The existence of extraterrestrial life long has been one of the paramount questions of science. Scientists have used probes and telescopes to seek “biosignatures” - indirect signs of life - on other planets and moons in our solar system and beyond.
Data from NASA's Magellan spacecraft and Pioneer Venus Orbiter is used in an undated composite image of the planet Venus. (Courtesy: NASA/ JPL/ Caltech/ Reuters)
Scientists said on Monday they have detected in the harshly acidic clouds of Venus a gas called phosphine that indicates microbes may inhabit Earth’s inhospitable neighbor, a tantalizing sign of potential life beyond Earth.
The researchers did not discover actual life forms, but noted that on Earth phosphine is produced by bacteria thriving in oxygen-starved environments. The international scientific team first spotted the phosphine using the James Clerk Maxwell Telescope in Hawaii and confirmed it using the Atacama Large Millimeter/submillimeter Array (ALMA) radio telescope in Chile.
“I was very surprised – stunned, in fact,” said astronomer Jane Greaves of Cardiff University in Wales, lead author of the research published in the journal Nature Astronomy.
The existence of extraterrestrial life long has been one of the paramount questions of science. Scientists have used probes and telescopes to seek “biosignatures” – indirect signs of life – on other planets and moons in our solar system and beyond.
“With what we currently know of Venus, the most plausible explanation for phosphine, as fantastical as it might sound, is life,” said Massachusetts Institute of Technology molecular astrophysicist and study co-author Clara Sousa-Silva.
“I should emphasize that life, as an explanation for our discovery, should be, as always, the last resort,” Sousa-Silva added. “This is important because, if it is phosphine, and if it is life, it means that we are not alone. It also means that life itself must be very common, and there must be many other inhabited planets throughout our galaxy.”
Phosphine – a phosphorus atom with three hydrogen atoms attached – is highly toxic to people.
Earth-based telescopes like those used in this research help scientists study the chemistry and other characteristics of celestial objects.
Phosphine was seen at 20 parts-per-billion in the Venusian atmosphere, a trace concentration. Greaves said the researchers examined potential non-biological sources such as volcanism, meteorites, lightning and various types of chemical reactions, but none appeared viable. The research continues to either confirm the presence of life or find an alternative explanation.
Venus is Earth’s closest planetary neighbor. Similar in structure but slightly smaller than Earth, it is the second planet from the sun. Earth is the third. Venus is wrapped in a thick, toxic atmosphere that traps in heat. Surface temperatures reach a scorching 880 degrees Fahrenheit (471 degrees Celsius), hot enough to melt lead.
“I can only speculate on what life might survive on Venus, if indeed it is there. No life would be able to survive on the surface of Venus, because it is completely inhospitable, even for biochemistries completely different from ours,” Sousa-Silva said. “But a long time ago, Venus could have had life on its surface, before a runaway greenhouse effect left the majority of the planet completely uninhabitable.”
THE ACID TEST Some scientists have suspected that the Venusian high clouds, with mild temperatures around 86 degrees Fahrenheit (30 degrees Celsius), could harbor aerial microbes that could endure extreme acidity. These clouds are around 90% sulphuric acid. Earth microbes could not survive that acidity.
“If it’s microorganisms, they would have access to some sunlight and water, and maybe live in liquid droplets to stop themselves dehydrating, but they would need some unknown mechanism to protect against corrosion by acid,” Greaves said.
On Earth, microorganisms in “anaerobic” environments – ecosystems that do not rely on oxygen – produce phosphine. These include sewage plants, swamps, rice fields, marshlands, lake sediments and the excrements and intestinal tracts of many animals. Phosphine also arises non-biologically in certain industrial settings.
To produce phosphine, Earth bacteria take up phosphate from minerals or biological material and add hydrogen.

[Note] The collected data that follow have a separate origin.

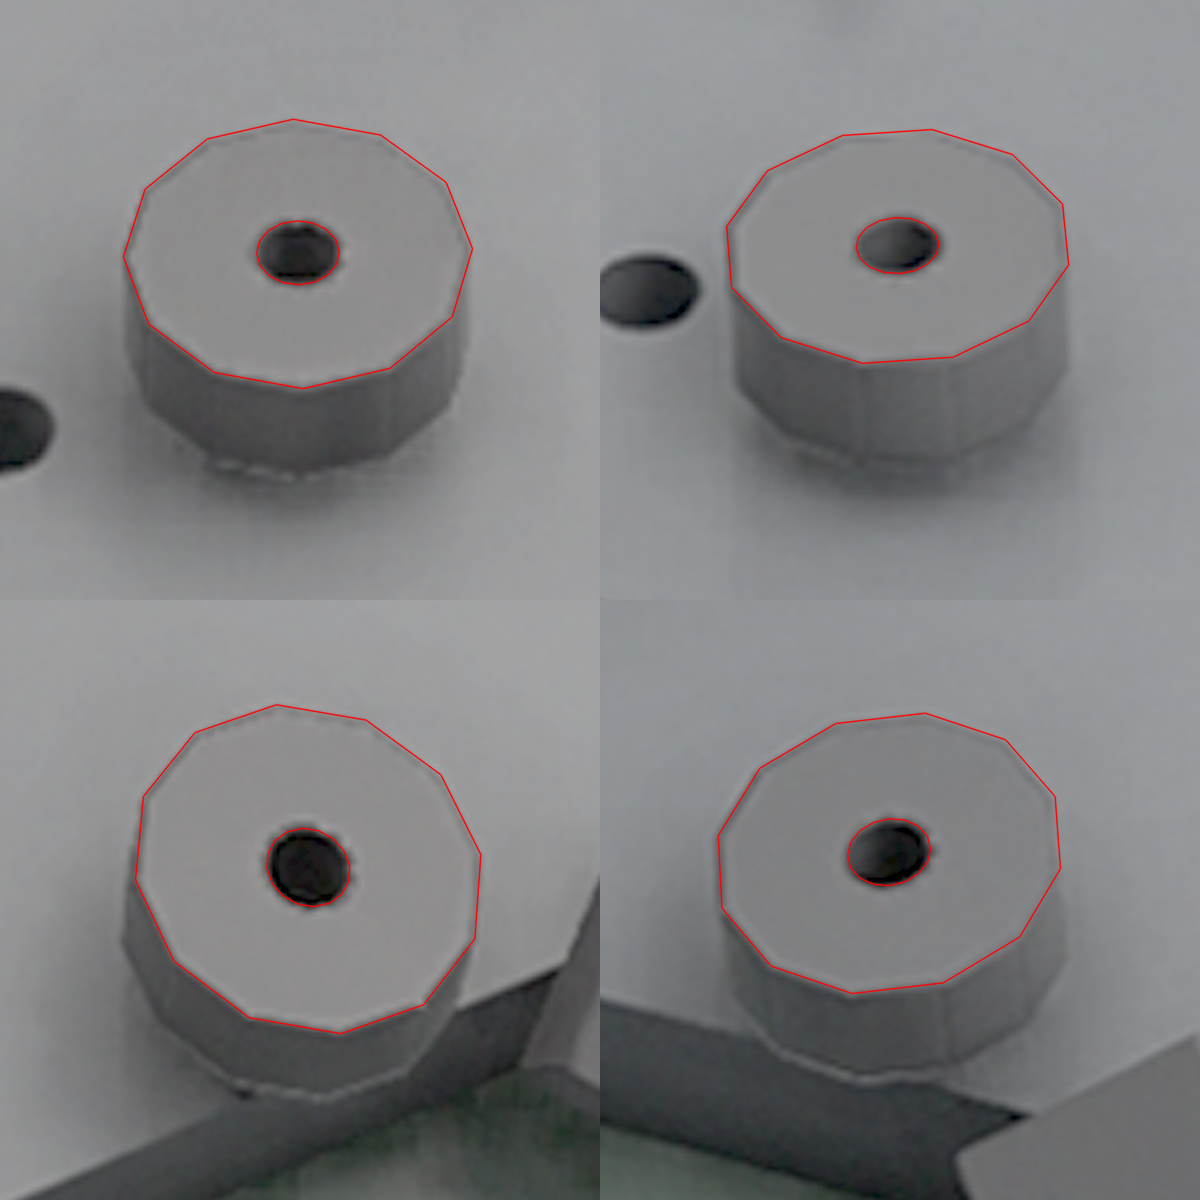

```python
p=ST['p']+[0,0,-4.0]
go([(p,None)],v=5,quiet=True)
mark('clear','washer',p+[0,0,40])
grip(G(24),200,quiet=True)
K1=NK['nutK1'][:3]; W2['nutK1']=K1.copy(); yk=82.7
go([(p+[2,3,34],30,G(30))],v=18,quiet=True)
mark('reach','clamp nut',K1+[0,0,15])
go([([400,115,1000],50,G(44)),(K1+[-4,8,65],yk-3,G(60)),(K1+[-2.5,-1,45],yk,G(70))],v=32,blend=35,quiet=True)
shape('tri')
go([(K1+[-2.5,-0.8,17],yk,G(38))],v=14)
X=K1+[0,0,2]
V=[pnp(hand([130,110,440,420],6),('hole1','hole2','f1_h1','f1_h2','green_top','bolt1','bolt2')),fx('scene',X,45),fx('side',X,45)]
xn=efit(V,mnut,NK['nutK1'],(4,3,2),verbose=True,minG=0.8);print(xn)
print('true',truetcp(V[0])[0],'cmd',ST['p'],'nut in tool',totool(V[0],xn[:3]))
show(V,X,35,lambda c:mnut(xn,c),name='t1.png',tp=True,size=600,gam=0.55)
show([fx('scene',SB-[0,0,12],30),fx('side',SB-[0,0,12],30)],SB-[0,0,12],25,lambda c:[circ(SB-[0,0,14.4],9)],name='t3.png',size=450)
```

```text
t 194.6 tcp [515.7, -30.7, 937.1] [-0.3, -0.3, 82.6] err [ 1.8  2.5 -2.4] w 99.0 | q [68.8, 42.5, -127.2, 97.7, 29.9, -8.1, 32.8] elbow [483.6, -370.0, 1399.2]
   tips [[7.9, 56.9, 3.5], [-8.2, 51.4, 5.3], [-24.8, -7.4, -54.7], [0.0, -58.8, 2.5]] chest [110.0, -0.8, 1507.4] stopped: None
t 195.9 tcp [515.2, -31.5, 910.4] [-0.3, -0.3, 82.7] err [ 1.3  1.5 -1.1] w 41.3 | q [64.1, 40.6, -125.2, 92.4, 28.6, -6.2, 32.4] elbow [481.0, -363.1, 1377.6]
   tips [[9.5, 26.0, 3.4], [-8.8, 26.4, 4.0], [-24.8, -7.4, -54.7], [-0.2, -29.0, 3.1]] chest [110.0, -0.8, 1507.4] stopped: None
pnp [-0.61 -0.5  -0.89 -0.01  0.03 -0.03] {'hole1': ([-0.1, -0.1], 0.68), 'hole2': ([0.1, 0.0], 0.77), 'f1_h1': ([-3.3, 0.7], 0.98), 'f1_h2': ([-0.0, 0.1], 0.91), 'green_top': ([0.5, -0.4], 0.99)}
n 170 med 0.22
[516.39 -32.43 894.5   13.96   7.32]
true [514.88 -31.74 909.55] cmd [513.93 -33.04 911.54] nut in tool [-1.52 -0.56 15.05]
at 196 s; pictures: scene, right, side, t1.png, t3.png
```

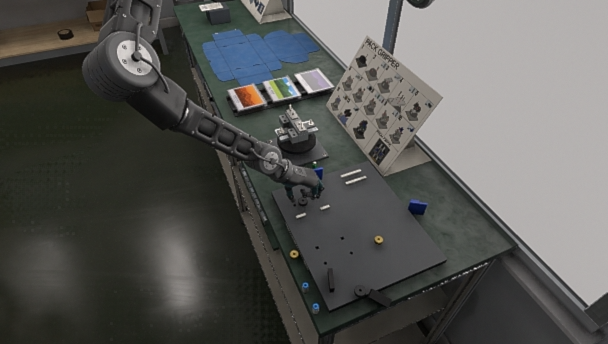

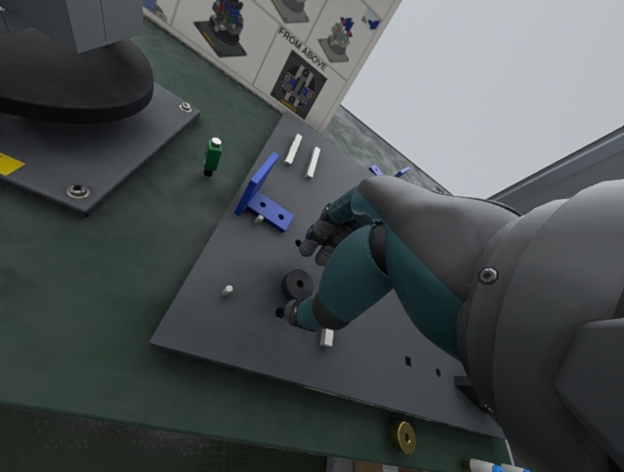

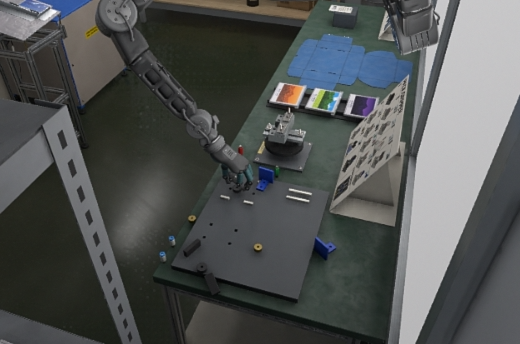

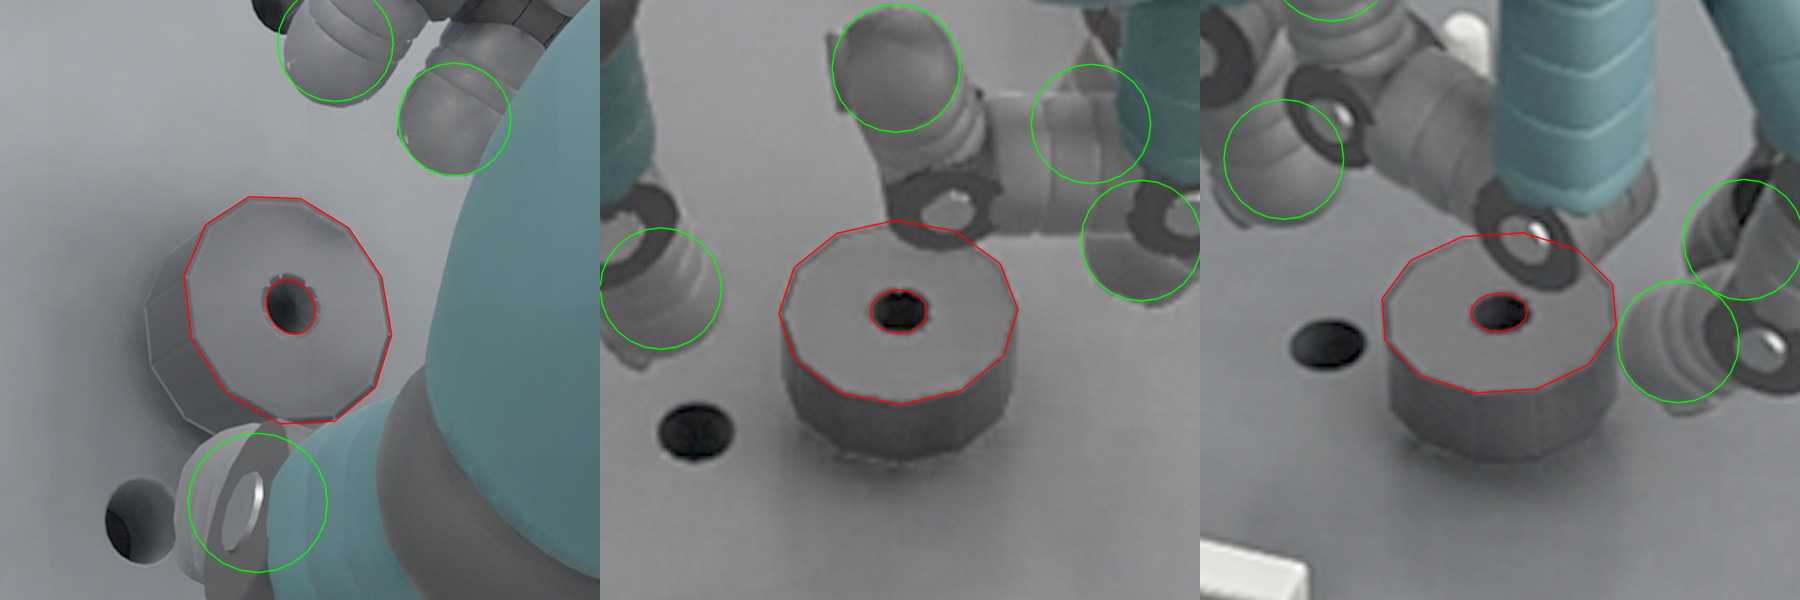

“We have done our very best to explain this discovery without the need for a biological process. With our current knowledge of phosphine, and Venus, and geochemistry, we cannot explain the presence of phosphine in the clouds of Venus. That doesn’t mean it is life. It just means that some exotic process is producing phosphine, and our understanding of Venus needs work,” Clara Sousa-Silva said.
Venus should be hostile to phosphine. Its surface and atmosphere are rich in oxygen compounds that would rapidly react with and destroy phosphine.
“Something must be creating the phosphine on Venus as fast as it is being destroyed,” said study co-author Anita Richards, an astrophysicist associated with the University of Manchester in England.
While previous robotic spacecraft have visited Venus, a new probe may be needed to confirm life.
“Fortunately, Venus is right next door,” Sousa-Silva said. “So we can literally go and check.”